We make a conscious decision to get rid of it. Never again, we say.
Many
people suppress their hopes. They have become so callous, so broken, that they
refuse to imagine that good can happen. They believe it is all futile. This creates
a certain simmering, sinister, stinging personality.
But
the other concept is repression, which means to hold back. To hold back is not
to destroy, but to hold back in the unconscious mind, but to still be there and
alive.
The devout
old people I knew in my home church were not giddy, type-A optimists. They did
not go around spouting impossible fantasies. But when something good happened
to me, or to a family with children in our day nursery or somewhere,
that good would evoke a smile, a fulfillment, a sense of joy. Their eyes could
still sparkle and rejoice even if it were not the best of circumstances.
I
have found out that if I try to believe every day that today all of my hopes will
be fulfilled, I end up most nights going to bed unfulfilled and unhappy. So I
try to learn from them how to repress my hopes. I don't destroy those hopes, but
instead keep them just beyond the veil of consciousness ready to be redeemed when
fulfillment arrives.
So
Simeon has been given a vision from the Holy Spirit that he will see the Messiah
before he dies. He doesn't go to bed angry because day after day was not the day.
After all each day without the Messiah is still a day to live, and a day to live
with hope out in front of him.
But
then comes the day with Mary and Joseph and the baby Jesus. On this day he reaches
back into his consciousness and pulls out his expectation. This is what I have
expected, and it is true today.
And
Anna the prophet, who has been in some back corner of the place hears the conversation.

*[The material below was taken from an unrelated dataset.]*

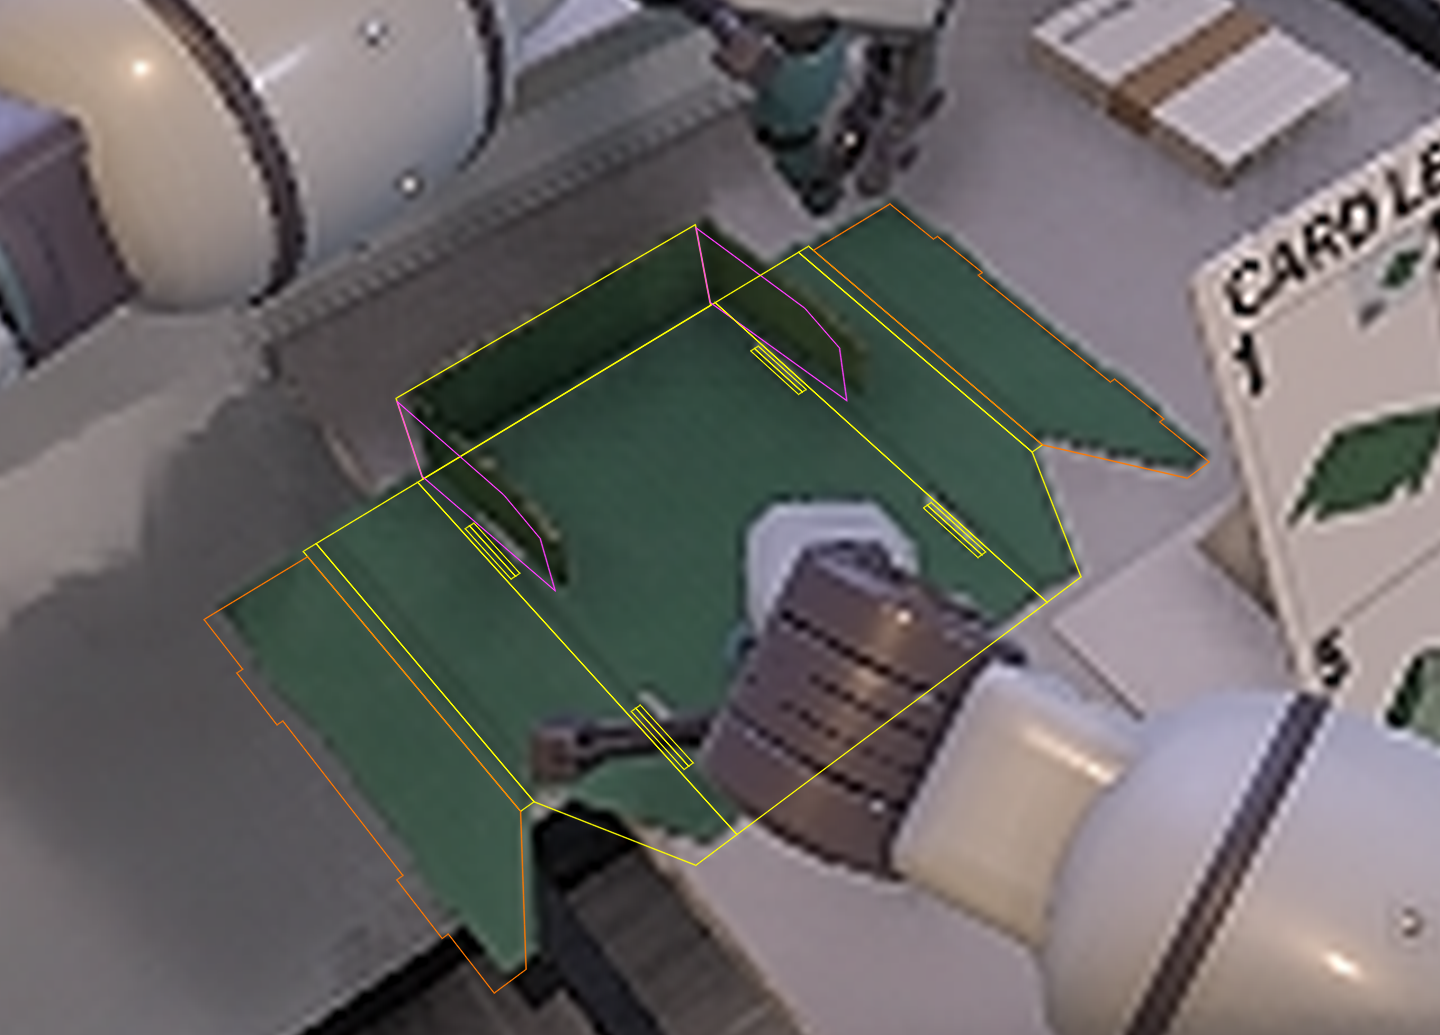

And "at that moment" she "began to praise God and to speak about
the child to all who were looking for the redemption of Israel." Something
wonderful happens with these faithful old people whose devotion lives in this
place of worship.
I
pray that each young person, like Jesus did and like I did, may have a Simeon
and an Anna in their life.
But
I am concerned. I am concerned that in this time of religious declension that
not too many families follow in the steps of Mary and Joseph and fulfill the word
of the Lord, and bring their children to empty urban temples and speak with elderly
people.
And in
an age of plush retirements at emerald golf courses, I know few old men "righteous
and devout who are looking for the consolation of Israel". Do you know many?
Who are they? And I know few widows that "fast and pray night and day".
Perhaps
the best I can ask is that we become them.
Perhaps
the best I can ask is that in our old age we set out to become righteous and devout
and look for the consolation of Israel, and America, and Providence, and Rhode
Island, and the whole world.
Perhaps
the best that I can ask is that we have a great hope: a hope about peace and morality
and justice, and that we repress that hope just enough to do our daily tasks,
but keep it ever by, ever vigilant, ever ready to come sparkling though our eyes,
or spoken on our lips, or delivered to the rare child where we have opportunity.
I
have seen enough temples destroyed. I have hope that there will be no more of
such temples. I have seen enough children destroyed, who have had no advocates,
and no sponsors, and no old people to praise them. I have hope that there will
be no more of such children.
These
hopes are expectations held in reach, ever available. May they come. May we rejoice.